Sem dúvida. No início dos anos 2000, diante de uma sucessão de casos de artigos científicos que caíram em descrédito por seus resultados não terem sido confirmados, todos nós da comunidade científica compreendemos que havia uma crise de reprodutibilidade na ciência, indiscutivelmente mais aguda na área de ciências da vida. De certa forma, a ideia de lançar uma revista como a Scientific Data resultou disso. Mas é importante lembrar que o problema da reprodutibilidade não significa necessariamente que os cientistas estejam cometendo algum delito. Em muitos casos, os detalhes dos dados fornecidos pelos cientistas é que foram insuficientes para reproduzi-los. Por isso, tentamos criar ferramentas para dissipar esse problema, garantindo mais transparência.

E em quais outras iniciativas a Nature trabalha para avançar na questão da reprodutibilidade da pesquisa?
Até recentemente estávamos concentrados no desenvolvimento de ferramentas que ajudassem os pesquisadores a disponibilizarem seus dados. Mas, como a pesquisa está se tornando cada vez mais computacional, estamos procurando envolver nesse processo também os códigos e programas que os pesquisadores criam para processar todo aquele conjunto de informações coletadas.

Como estão fazendo isso?
Estamos experimentando em algumas das nossas revistas. Em agosto, por exemplo, as revistas Nature Methods, Nature Biotechnology e Nature Machine Intelligencefirmaram uma parceria com o Code Ocean, uma plataforma de reprodutibilidade computacional, com o objetivo de permitir aos pesquisadores compartilharem os códigos que acompanham seus artigos. Dessa forma, os usuários podem executar novamente a análise dos dados na nuvem e reproduzir os resultados, sem a necessidade de instalar um software. Quando os revisores vão analisar o artigo, eles podem examinar o código, executá-lo e tirar suas conclusões em relação ao trabalho que estão avaliando. Se o artigo for publicado, os leitores poderão fazer o mesmo.

Como vê a ascensão do acesso aberto como um modelo de publicação?
A Springer Nature há muito tempo publica uma série de periódicos na plataforma BioMed Central (BMC). Essas revistas foram as primeiras a avançar com a questão do acesso aberto. Eu sempre fui uma fã de ecossistemas diversificados. Acho que os pesquisadores devem ser livres para poder escolher onde querem publicar, como querem publicar e com qual modelo de negócios se identificam. Para mim, um ecossistema diversificado é saudável.

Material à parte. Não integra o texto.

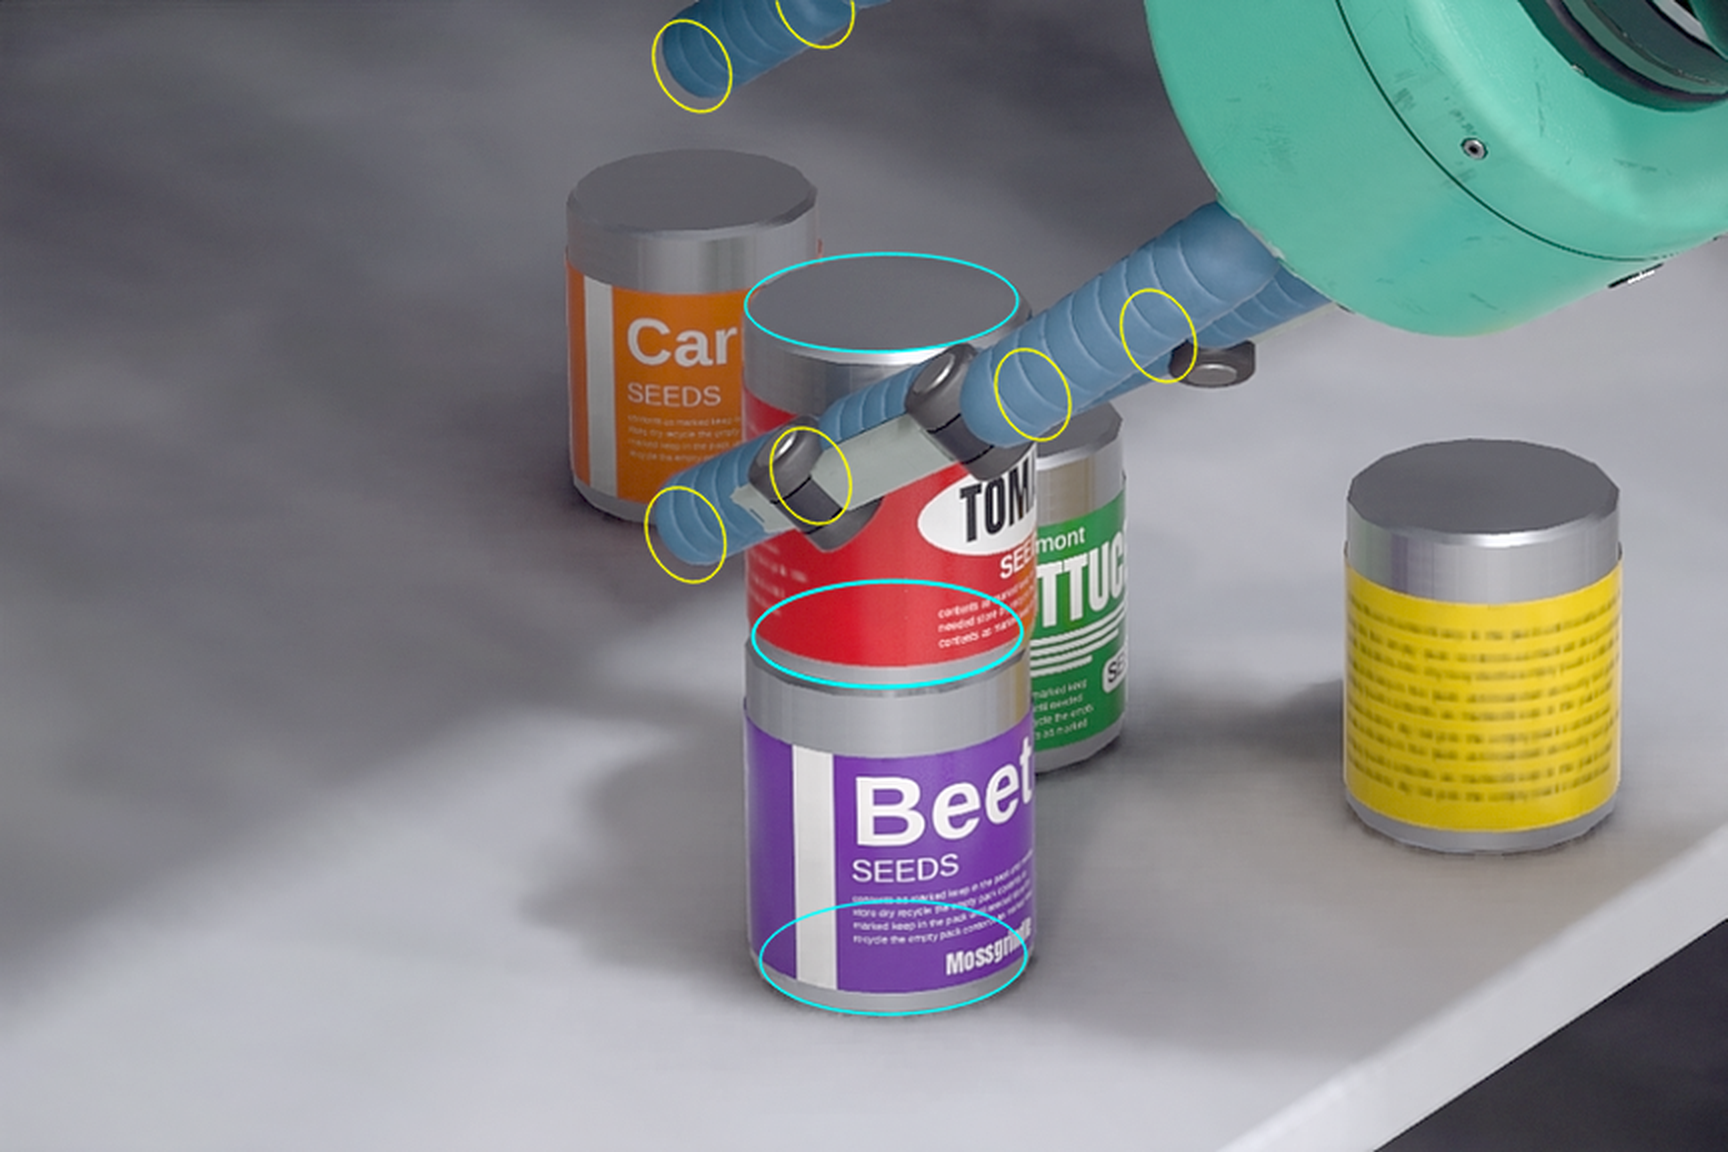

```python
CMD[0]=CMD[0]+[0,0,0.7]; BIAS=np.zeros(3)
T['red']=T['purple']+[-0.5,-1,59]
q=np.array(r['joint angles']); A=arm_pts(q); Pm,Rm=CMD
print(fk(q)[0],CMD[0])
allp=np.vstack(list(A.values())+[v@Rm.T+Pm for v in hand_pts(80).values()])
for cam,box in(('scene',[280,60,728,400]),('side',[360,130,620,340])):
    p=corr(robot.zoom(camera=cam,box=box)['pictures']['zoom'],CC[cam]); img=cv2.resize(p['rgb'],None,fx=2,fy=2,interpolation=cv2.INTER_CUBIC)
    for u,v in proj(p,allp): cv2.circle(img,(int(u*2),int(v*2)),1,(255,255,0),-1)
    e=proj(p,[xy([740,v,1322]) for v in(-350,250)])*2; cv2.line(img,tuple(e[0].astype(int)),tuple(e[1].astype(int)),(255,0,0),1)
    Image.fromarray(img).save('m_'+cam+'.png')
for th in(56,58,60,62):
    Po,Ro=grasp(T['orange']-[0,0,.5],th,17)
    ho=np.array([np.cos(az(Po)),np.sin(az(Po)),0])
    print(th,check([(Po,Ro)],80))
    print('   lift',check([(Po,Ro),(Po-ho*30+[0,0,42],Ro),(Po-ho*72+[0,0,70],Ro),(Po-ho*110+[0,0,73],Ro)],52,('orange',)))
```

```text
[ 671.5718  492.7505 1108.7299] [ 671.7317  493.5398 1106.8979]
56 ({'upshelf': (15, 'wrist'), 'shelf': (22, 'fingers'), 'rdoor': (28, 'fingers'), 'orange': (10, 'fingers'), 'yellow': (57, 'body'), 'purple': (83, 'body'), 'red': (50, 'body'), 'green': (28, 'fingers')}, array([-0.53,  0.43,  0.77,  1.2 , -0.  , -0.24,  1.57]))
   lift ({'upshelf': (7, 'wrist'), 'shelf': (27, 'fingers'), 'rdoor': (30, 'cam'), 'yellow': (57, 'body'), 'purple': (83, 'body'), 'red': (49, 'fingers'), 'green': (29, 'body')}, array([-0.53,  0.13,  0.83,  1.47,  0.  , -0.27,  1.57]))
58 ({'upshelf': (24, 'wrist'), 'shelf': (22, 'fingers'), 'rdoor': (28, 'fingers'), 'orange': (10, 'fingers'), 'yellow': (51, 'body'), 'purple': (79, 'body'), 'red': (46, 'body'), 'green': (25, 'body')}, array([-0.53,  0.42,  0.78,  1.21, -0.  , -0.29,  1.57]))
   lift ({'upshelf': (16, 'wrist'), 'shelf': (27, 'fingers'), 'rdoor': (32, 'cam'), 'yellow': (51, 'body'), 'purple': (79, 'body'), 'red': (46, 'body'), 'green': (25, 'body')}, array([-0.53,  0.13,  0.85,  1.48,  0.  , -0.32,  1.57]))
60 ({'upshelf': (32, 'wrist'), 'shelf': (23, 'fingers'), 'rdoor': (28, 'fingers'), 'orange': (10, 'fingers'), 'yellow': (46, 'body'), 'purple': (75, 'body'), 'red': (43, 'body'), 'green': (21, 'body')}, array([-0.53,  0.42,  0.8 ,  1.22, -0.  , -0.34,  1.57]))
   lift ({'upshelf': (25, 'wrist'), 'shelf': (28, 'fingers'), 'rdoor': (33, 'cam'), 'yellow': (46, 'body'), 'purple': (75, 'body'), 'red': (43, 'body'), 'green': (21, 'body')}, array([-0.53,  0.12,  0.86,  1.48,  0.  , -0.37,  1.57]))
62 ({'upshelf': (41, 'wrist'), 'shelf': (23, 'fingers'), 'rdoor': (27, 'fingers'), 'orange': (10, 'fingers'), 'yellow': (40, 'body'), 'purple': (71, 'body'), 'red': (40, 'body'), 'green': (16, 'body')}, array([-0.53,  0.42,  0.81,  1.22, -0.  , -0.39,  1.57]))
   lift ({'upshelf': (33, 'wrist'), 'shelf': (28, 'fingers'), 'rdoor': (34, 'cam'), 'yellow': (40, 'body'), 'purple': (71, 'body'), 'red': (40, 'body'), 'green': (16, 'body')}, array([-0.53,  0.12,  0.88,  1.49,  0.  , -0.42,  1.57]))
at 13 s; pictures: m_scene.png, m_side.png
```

O Reino Unido, a França, a Itália e outros 10 países europeus criaram em setembro o Plan S, um pacto para garantir que a partir de janeiro de 2020 todas as pesquisas científicas com financiamento público sejam imediatamente publicadas em plataformas de acesso aberto. Como a Nature está se preparando para essas mudanças?
Trata-se de uma iniciativa interessante, proposta para ser colocada em prática em um espaço extremamente curto de tempo, com profundas implicações não apenas para a Springer Nature, mas para todas as publicações. Existem poucos periódicos exclusivamente de acesso aberto. A maioria adota o modelo híbrido, em que os artigos ficam disponíveis para assinantes, mas o autor pode pagar uma taxa extra para que seu trabalho seja divulgado sem restrições no site do periódico. Se o Plan S entrar em vigor, essas revistas não seriam compatíveis com a publicação de pesquisas com financiamento público. Isso não apenas significa que todos os periódicos teriam de pensar em um novo modelo de negócios, como também que todo autor que publicasse teria de pagar ou encontrar financiamento para que o seu trabalho possa ficar disponível, sem restrições. Há implicações profundas relacionadas à economia da ciência e à dinâmica de disseminação da pesquisa. É cedo para saber como isso vai ser. Eu sou uma otimista e não tenho dúvida de que encontraremos uma solução.